The National Lottery poses the same problem from a different angle. Can the same God who has overseen so much evil be the hand behind the benevolent flying digit?
The lottery winners have clearly done nothing particularly moral to earn their fortune. That is why the lottery is so popular: we can all hope to win. But undeserved wealth and happiness raise as many problems as do undeserved misery and pain. They make questions about the justice and goodness of God very hard for Christians to handle.
One answer is supplied by a wonderful piece of invective: John Arbuthnot's epitaph on Colonel Francis Chartres, who, "with an inflexible constancy and imitable uniformity of life persisted in spite of age and infirmities in the practice of every human vice excepting prodigality and hypocrisy. His avarice exempted him from the first; his matchless impudence from the second."

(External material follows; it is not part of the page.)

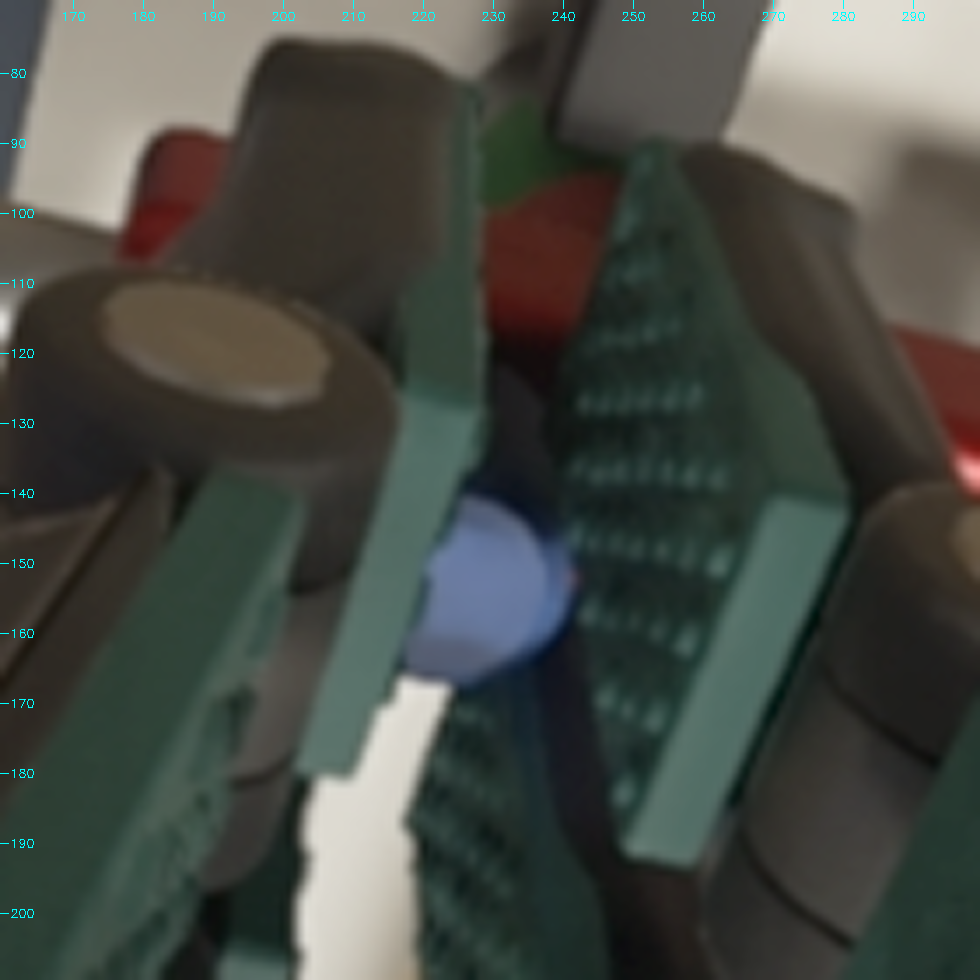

The epitaph concludes: "O indignant reader! Think not his life useless to mankind. Providence connived at his execrable designs to give to after ages a conspicuous proof and example of how small estimation is exorbitant wealth in the sight of God, by bestowing it on the most unworthy of mortals."
For many people that argument has more elegance than force. It takes a certain kind of 18th-century self-confidence to draw comfort from the idea that God lets widows and orphans be despoiled so we can draw a pleasing moral. Yet what other explanations
are on offer?
For many modern Christians , the image of God as a bearded kingly man who has been around since the beginning of recorded time has been replaced by God as artist, or God the improviser. On closer examination, this new God turns out to resemble the old one quite a lot, but not quite as much as he resembles Eric Clapton, another revered and bearded gentleman who has been around since the dawn of recorded time.
The new God is a blues man: he takes the raw material of suffering and grief and improvises tremendous unpredictable joy that makes it all worthwhile. Thus a God who fingered lottery winners individually would be impossible to love, because his creatureswould be mere puppets, without the freedom that is essential to love.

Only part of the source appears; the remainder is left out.